Saturday 22 September [Mon to Fri 10am - 6pm and Sat 10am to 2pm]

5 Savile Row, W1 T:020.7839.3906 Tube: Piccadilly Circus
FREE

If, only a few years ago, the mushrooming of cramped artist-run spaces seemed to symbolise London's gallery revival, the growing commerciality of the the city's art world, fanned by Frieze Art Fair and its disciples, has ushered in a new period where a gallery's survival depends on the ability to expand and multiply.
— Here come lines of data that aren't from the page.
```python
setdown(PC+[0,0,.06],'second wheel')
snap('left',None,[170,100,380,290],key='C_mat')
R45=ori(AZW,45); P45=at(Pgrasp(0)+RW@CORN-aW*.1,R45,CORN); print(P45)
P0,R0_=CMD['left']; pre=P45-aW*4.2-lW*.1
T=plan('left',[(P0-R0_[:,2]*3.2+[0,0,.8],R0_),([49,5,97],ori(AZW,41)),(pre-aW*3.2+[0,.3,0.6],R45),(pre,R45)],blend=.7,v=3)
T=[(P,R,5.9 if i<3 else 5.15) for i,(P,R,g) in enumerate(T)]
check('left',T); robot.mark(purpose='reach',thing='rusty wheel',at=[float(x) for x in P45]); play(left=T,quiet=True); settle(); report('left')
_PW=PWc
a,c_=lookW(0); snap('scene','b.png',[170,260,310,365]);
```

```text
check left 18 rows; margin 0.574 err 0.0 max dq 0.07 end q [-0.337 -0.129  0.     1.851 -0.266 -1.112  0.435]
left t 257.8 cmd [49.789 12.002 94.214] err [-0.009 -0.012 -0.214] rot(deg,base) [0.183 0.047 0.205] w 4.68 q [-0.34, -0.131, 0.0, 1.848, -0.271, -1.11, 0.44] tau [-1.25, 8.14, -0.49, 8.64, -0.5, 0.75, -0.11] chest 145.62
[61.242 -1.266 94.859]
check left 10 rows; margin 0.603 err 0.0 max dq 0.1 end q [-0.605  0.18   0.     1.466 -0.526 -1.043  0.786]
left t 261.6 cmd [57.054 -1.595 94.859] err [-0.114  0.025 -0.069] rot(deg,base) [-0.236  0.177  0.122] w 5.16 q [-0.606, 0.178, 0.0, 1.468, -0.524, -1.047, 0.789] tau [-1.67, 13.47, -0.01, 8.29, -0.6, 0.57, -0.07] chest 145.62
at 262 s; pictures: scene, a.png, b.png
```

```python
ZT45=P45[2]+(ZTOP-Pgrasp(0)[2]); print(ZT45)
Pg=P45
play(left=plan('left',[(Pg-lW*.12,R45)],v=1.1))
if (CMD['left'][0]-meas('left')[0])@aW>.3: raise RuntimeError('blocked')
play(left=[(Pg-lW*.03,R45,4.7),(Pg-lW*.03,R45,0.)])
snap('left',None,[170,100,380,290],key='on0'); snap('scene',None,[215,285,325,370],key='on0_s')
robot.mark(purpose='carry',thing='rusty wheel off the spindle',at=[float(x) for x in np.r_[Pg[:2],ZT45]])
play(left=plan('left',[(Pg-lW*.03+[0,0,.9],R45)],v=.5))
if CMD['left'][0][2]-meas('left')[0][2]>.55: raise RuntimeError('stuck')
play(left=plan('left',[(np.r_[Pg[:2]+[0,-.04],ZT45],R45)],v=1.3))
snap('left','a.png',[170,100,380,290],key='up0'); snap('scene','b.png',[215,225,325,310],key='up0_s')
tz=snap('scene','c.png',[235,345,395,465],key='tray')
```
James Hyman, a modest, respected gallery with a solidly British stable of artists, continues this trend by upgrading from St James's to Mayfair, where it can claim to be the area's largest space. The centrepiece of the opening show, however, is decadently ephemeral and ironically non-commercial: Red On Green, by YBA artist and Turner Prize nominated Anya Gallaccio, is a carpet of 10,000 red scented English tea roses that is ultimately destined for the compost heap. Even if you wanted to buy it, you couldn't: Hyman bought the rights to it on the occasion of his wedding. For this reincarnation -- it hasn't been shown since 1992 at the ICA -- the romantic gesture seems tinged with a certain sickly melancholy: the roses were sourced from the same grower who supplied Diana's Memorial.

NB: runs till 27/10. The opening show will also feature works by Marc Quinn, Patrick Caulfield, Ivon Hitchens, Alan Davie, and Derrick Greaves.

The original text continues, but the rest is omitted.